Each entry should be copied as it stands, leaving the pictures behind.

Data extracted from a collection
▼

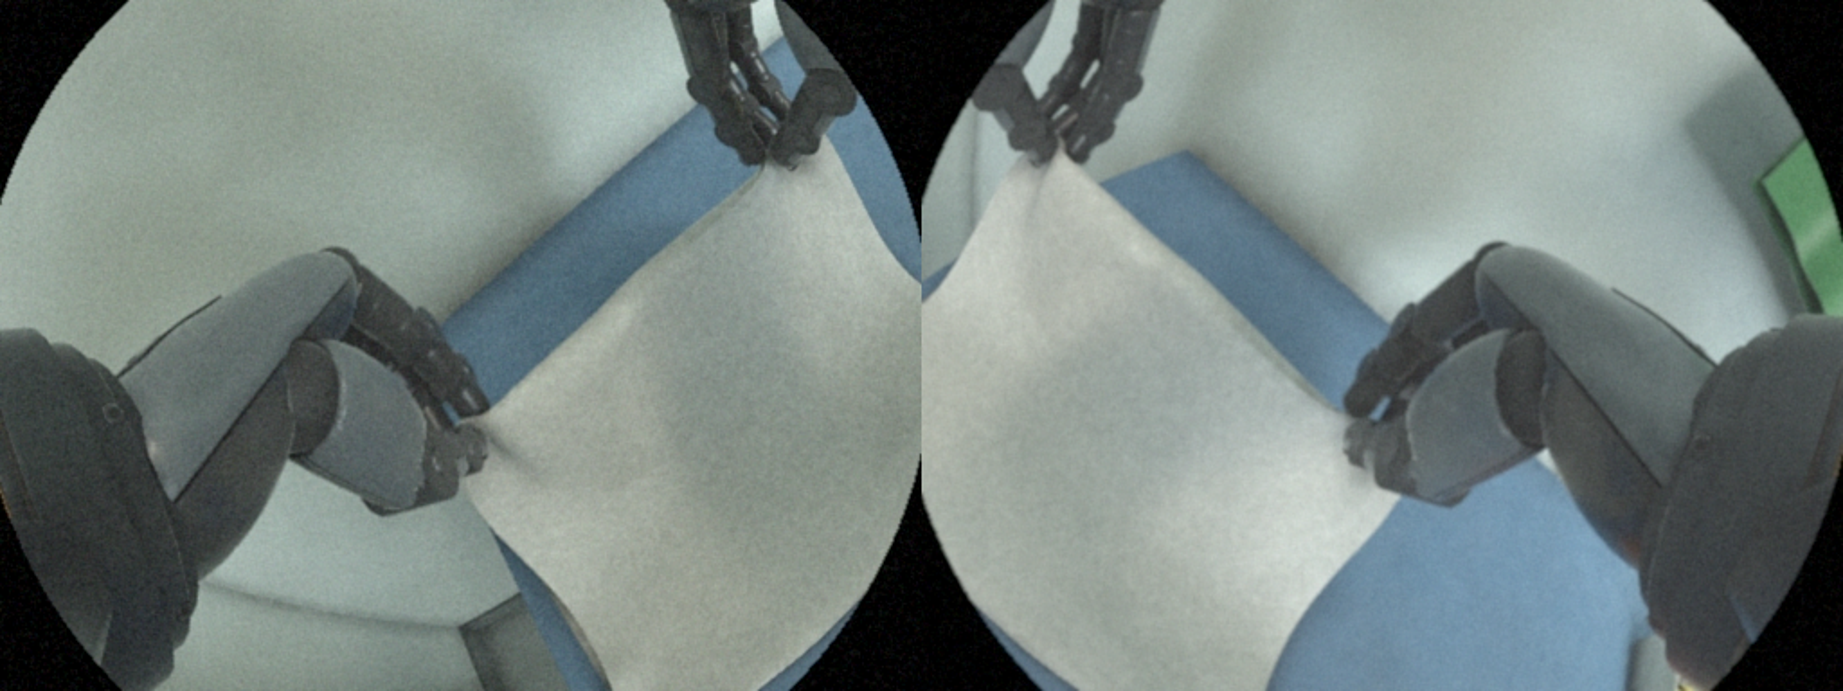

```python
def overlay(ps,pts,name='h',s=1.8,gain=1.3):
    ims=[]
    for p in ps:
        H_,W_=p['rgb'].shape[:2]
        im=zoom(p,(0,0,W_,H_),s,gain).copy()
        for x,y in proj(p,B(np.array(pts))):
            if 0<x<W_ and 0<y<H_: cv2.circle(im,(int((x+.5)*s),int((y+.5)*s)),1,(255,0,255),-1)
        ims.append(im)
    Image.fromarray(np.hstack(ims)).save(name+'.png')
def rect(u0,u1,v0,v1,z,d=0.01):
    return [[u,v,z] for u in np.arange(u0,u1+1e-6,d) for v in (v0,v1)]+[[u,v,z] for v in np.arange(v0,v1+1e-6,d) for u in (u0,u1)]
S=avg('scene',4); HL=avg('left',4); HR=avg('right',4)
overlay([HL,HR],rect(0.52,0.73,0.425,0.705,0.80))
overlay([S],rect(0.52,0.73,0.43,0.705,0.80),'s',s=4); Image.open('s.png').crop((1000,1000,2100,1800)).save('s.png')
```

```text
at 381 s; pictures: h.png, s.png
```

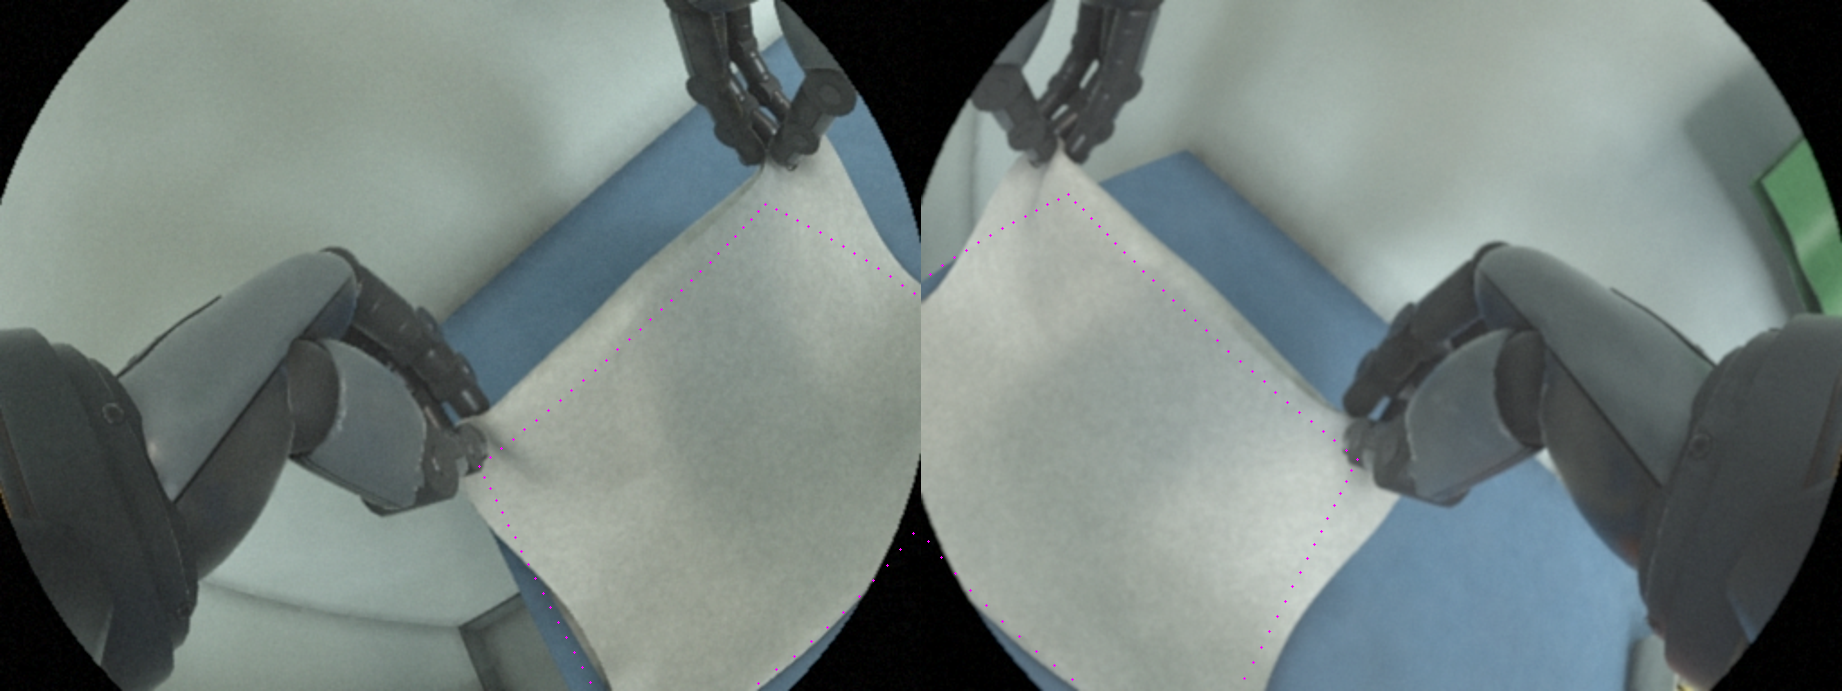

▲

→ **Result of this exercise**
```python
def overlay(ps,pts,name='h',s=1.8,gain=1.3):
    ims=[]
    for p in ps:
        H_,W_=p['rgb'].shape[:2]
        im=zoom(p,(0,0,W_,H_),s,gain).copy()
        for x,y in proj(p,B(np.array(pts))):
            if 0<x<W_ and 0<y<H_: cv2.circle(im,(int((x+.5)*s),int((y+.5)*s)),1,(255,0,255),-1)
        ims.append(im)
    Image.fromarray(np.hstack(ims)).save(name+'.png')
def rect(u0,u1,v0,v1,z,d=0.01):
    return [[u,v,z] for u in np.arange(u0,u1+1e-6,d) for v in (v0,v1)]+[[u,v,z] for v in np.arange(v0,v1+1e-6,d) for u in (u0,u1)]
S=avg('scene',4); HL=avg('left',4); HR=avg('right',4)
overlay([HL,HR],rect(0.52,0.73,0.425,0.705,0.80))
overlay([S],rect(0.52,0.73,0.43,0.705,0.80),'s',s=4); Image.open('s.png').crop((1000,1000,2100,1800)).save('s.png')
```

```text
at 381 s; pictures: h.png, s.png
```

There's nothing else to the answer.